The yellow ribbon has long been a symbol of support for absent or missing loved ones. There are some who believe that the tradition of the yellow ribbon dates back as far as the Civil War era, when a yellow ribbon in a woman’s hair indicated that she was “taken” by a man who was absent due to service in the United States Army Cavalry. But research by professional folklorists has found no evidence to support that story. The Library of Congress itself traces the cultural ubiquity of this powerful symbol to the well-known song by Tony Orlando and Dawn: “Tie a Yellow Ribbon Round the Ole Oak Tree,” which topped the U.S. pop charts on April 21, 1973.

“Tie a Yellow Ribbon” was a massive international hit, holding the top spot on both the U.S. and U.K. charts for four consecutive weeks and earning upwards of 3 million radio plays in 1973. It was sung from the perspective of a man returning home after three years in prison and looking anxiously for an agreed-upon sign that the woman he loves would welcome his return. Songwriters Irwin Levine and L. Russell Brown got the idea for the song from a story they’d heard while in the Army. New York newspaper columnist Pete Hamill sued Levine and Brown for copyright infringement because he believed they took the idea from a 1971 column of his relating a very similar story as fact. Hamill dropped his suit, however, when researchers uncovered multiple versions of the same general tale dating back at least as far as the 1950s. “Probably the story is one of these mysterious bits of folklore that emerge from the national subconscious to be told anew in one form or another,” Hamill said at the time. To use a more familiar term, it was an urban legend.

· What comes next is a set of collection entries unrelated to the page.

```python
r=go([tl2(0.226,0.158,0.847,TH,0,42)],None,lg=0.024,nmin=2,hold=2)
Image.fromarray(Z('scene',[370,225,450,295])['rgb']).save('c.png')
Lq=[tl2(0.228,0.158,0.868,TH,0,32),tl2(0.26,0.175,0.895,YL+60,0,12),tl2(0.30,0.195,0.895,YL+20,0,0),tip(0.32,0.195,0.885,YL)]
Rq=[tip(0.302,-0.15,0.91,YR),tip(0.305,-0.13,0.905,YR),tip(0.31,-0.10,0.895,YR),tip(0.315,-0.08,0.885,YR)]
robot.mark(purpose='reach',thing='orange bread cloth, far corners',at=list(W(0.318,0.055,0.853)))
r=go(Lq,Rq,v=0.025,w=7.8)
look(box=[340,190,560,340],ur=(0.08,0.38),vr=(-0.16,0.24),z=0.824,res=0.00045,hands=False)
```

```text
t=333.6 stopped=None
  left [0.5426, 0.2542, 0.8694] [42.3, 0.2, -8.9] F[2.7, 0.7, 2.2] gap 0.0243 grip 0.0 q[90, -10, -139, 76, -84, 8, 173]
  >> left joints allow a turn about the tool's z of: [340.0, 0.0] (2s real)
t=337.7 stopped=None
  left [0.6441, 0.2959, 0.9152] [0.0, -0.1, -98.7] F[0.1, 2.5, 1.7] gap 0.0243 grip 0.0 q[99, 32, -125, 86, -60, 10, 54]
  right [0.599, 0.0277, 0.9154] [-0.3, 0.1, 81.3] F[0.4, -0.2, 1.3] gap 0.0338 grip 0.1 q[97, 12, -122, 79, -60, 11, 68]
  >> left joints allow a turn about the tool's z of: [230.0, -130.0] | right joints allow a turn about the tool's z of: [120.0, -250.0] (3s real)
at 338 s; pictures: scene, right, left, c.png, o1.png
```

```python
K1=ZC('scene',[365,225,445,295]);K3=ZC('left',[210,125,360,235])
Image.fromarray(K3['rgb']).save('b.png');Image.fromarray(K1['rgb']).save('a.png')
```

Fast-forward to January 1981, when the Library of Congress was inundated by press inquiries over the historical roots of the yellow ribbon. What prompted the sudden interest in the origins of the “tradition” was the spontaneous appearance all around the country of yellow ribbons welcoming the U.S. hostages home after 444 days in captivity in Iran. The Library’s experts heard assertions of connections to the 1949 John Wayne film She Wore a Yellow Ribbon, and they found a 1917 song called “Round Her Neck She Wears a Yeller Ribbon (For her Lover Who Is Fur, Fur Away),” but they found no actual evidence of anyone ever actually wearing yellow ribbons or tying them to trees, lampposts, etc. Instead, the Library of Congress ruled that the most compelling evidence explaining the origin of the yellow-ribbon “tradition” was to be found in a television interview with Penelope Laingen, wife of the U.S. Chargé d’Affaires in Tehran, whose ribbon-bedecked Maryland home appears to have started the trend in 1981. “It just came to me,” she said, “to give people something to do, rather than throw dog food at Iranians. I said, ‘Why don’t they tie a yellow ribbon around an old oak tree.’ That’s how it started.” Her reported inspiration: the Tony Orlando song that reached #1 on this day in 1973.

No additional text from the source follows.